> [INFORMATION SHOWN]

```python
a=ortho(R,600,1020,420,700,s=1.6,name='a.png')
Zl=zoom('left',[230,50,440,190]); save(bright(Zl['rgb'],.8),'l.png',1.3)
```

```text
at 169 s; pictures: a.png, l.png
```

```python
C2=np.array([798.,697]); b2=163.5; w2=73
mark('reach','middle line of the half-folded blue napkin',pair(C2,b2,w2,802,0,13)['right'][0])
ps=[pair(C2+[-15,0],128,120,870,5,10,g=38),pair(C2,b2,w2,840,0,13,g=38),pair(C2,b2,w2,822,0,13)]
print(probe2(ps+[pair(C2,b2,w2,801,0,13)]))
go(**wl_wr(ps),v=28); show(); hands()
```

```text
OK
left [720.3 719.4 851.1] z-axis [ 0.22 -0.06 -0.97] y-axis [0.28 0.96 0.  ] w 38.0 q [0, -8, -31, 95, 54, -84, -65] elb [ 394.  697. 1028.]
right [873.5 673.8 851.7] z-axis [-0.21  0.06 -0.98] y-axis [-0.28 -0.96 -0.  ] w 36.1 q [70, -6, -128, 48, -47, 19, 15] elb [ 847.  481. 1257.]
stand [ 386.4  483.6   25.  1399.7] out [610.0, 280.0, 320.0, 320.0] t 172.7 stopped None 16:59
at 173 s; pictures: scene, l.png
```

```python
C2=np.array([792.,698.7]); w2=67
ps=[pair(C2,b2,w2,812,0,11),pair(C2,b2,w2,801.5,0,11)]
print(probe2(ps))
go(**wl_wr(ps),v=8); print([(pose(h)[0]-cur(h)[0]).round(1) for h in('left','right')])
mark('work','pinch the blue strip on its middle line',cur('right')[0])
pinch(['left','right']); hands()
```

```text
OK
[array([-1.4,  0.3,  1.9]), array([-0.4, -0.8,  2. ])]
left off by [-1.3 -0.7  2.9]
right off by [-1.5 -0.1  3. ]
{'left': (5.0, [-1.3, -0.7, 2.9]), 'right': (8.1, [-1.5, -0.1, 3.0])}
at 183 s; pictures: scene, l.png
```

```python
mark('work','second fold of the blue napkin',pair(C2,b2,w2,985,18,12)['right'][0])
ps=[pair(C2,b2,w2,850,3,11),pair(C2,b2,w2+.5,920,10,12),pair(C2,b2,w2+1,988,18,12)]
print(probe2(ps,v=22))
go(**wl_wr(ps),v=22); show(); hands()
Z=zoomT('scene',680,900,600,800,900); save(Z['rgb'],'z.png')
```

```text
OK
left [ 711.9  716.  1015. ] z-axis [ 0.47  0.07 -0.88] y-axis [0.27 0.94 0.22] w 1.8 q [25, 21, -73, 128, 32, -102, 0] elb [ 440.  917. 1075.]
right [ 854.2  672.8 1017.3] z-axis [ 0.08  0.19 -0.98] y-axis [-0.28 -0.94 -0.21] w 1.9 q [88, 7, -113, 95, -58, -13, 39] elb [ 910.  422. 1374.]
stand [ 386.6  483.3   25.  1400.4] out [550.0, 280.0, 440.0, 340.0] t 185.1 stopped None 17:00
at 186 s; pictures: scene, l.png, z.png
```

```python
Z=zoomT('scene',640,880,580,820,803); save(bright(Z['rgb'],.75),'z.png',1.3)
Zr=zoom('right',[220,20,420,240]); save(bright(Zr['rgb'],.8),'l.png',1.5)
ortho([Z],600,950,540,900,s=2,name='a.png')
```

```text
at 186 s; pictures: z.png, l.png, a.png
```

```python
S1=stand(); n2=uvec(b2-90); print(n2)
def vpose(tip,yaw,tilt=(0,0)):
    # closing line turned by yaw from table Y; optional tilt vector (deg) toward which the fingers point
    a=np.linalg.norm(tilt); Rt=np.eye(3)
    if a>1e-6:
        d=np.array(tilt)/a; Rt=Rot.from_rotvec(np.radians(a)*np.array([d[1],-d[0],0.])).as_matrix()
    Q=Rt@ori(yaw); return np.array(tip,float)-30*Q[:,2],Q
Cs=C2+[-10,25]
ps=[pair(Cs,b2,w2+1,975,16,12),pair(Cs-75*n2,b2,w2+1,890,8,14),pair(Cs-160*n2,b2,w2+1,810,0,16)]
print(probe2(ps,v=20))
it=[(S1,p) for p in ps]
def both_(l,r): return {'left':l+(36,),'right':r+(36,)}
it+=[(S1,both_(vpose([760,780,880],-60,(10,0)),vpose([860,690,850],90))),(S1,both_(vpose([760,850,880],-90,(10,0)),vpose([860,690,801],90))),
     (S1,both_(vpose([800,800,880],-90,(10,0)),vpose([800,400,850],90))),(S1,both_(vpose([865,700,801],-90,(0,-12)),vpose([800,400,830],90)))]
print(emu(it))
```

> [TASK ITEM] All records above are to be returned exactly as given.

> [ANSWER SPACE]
```python
a=ortho(R,600,1020,420,700,s=1.6,name='a.png')
Zl=zoom('left',[230,50,440,190]); save(bright(Zl['rgb'],.8),'l.png',1.3)
```

```text
at 169 s; pictures: a.png, l.png
```

```python
C2=np.array([798.,697]); b2=163.5; w2=73
mark('reach','middle line of the half-folded blue napkin',pair(C2,b2,w2,802,0,13)['right'][0])
ps=[pair(C2+[-15,0],128,120,870,5,10,g=38),pair(C2,b2,w2,840,0,13,g=38),pair(C2,b2,w2,822,0,13)]
print(probe2(ps+[pair(C2,b2,w2,801,0,13)]))
go(**wl_wr(ps),v=28); show(); hands()
```

```text
OK
left [720.3 719.4 851.1] z-axis [ 0.22 -0.06 -0.97] y-axis [0.28 0.96 0.  ] w 38.0 q [0, -8, -31, 95, 54, -84, -65] elb [ 394.  697. 1028.]
right [873.5 673.8 851.7] z-axis [-0.21  0.06 -0.98] y-axis [-0.28 -0.96 -0.  ] w 36.1 q [70, -6, -128, 48, -47, 19, 15] elb [ 847.  481. 1257.]
stand [ 386.4  483.6   25.  1399.7] out [610.0, 280.0, 320.0, 320.0] t 172.7 stopped None 16:59
at 173 s; pictures: scene, l.png
```

```python
C2=np.array([792.,698.7]); w2=67
ps=[pair(C2,b2,w2,812,0,11),pair(C2,b2,w2,801.5,0,11)]
print(probe2(ps))
go(**wl_wr(ps),v=8); print([(pose(h)[0]-cur(h)[0]).round(1) for h in('left','right')])
mark('work','pinch the blue strip on its middle line',cur('right')[0])
pinch(['left','right']); hands()
```

```text
OK
[array([-1.4,  0.3,  1.9]), array([-0.4, -0.8,  2. ])]
left off by [-1.3 -0.7  2.9]
right off by [-1.5 -0.1  3. ]
{'left': (5.0, [-1.3, -0.7, 2.9]), 'right': (8.1, [-1.5, -0.1, 3.0])}
at 183 s; pictures: scene, l.png
```

```python
mark('work','second fold of the blue napkin',pair(C2,b2,w2,985,18,12)['right'][0])
ps=[pair(C2,b2,w2,850,3,11),pair(C2,b2,w2+.5,920,10,12),pair(C2,b2,w2+1,988,18,12)]
print(probe2(ps,v=22))
go(**wl_wr(ps),v=22); show(); hands()
Z=zoomT('scene',680,900,600,800,900); save(Z['rgb'],'z.png')
```

```text
OK
left [ 711.9  716.  1015. ] z-axis [ 0.47  0.07 -0.88] y-axis [0.27 0.94 0.22] w 1.8 q [25, 21, -73, 128, 32, -102, 0] elb [ 440.  917. 1075.]
right [ 854.2  672.8 1017.3] z-axis [ 0.08  0.19 -0.98] y-axis [-0.28 -0.94 -0.21] w 1.9 q [88, 7, -113, 95, -58, -13, 39] elb [ 910.  422. 1374.]
stand [ 386.6  483.3   25.  1400.4] out [550.0, 280.0, 440.0, 340.0] t 185.1 stopped None 17:00
at 186 s; pictures: scene, l.png, z.png
```

```python
Z=zoomT('scene',640,880,580,820,803); save(bright(Z['rgb'],.75),'z.png',1.3)
Zr=zoom('right',[220,20,420,240]); save(bright(Zr['rgb'],.8),'l.png',1.5)
ortho([Z],600,950,540,900,s=2,name='a.png')
```

```text
at 186 s; pictures: z.png, l.png, a.png
```

```python
S1=stand(); n2=uvec(b2-90); print(n2)
def vpose(tip,yaw,tilt=(0,0)):
    # closing line turned by yaw from table Y; optional tilt vector (deg) toward which the fingers point
    a=np.linalg.norm(tilt); Rt=np.eye(3)
    if a>1e-6:
        d=np.array(tilt)/a; Rt=Rot.from_rotvec(np.radians(a)*np.array([d[1],-d[0],0.])).as_matrix()
    Q=Rt@ori(yaw); return np.array(tip,float)-30*Q[:,2],Q
Cs=C2+[-10,25]
ps=[pair(Cs,b2,w2+1,975,16,12),pair(Cs-75*n2,b2,w2+1,890,8,14),pair(Cs-160*n2,b2,w2+1,810,0,16)]
print(probe2(ps,v=20))
it=[(S1,p) for p in ps]
def both_(l,r): return {'left':l+(36,),'right':r+(36,)}
it+=[(S1,both_(vpose([760,780,880],-60,(10,0)),vpose([860,690,850],90))),(S1,both_(vpose([760,850,880],-90,(10,0)),vpose([860,690,801],90))),
     (S1,both_(vpose([800,800,880],-90,(10,0)),vpose([800,400,850],90))),(S1,both_(vpose([865,700,801],-90,(0,-12)),vpose([800,400,830],90)))]
print(emu(it))
```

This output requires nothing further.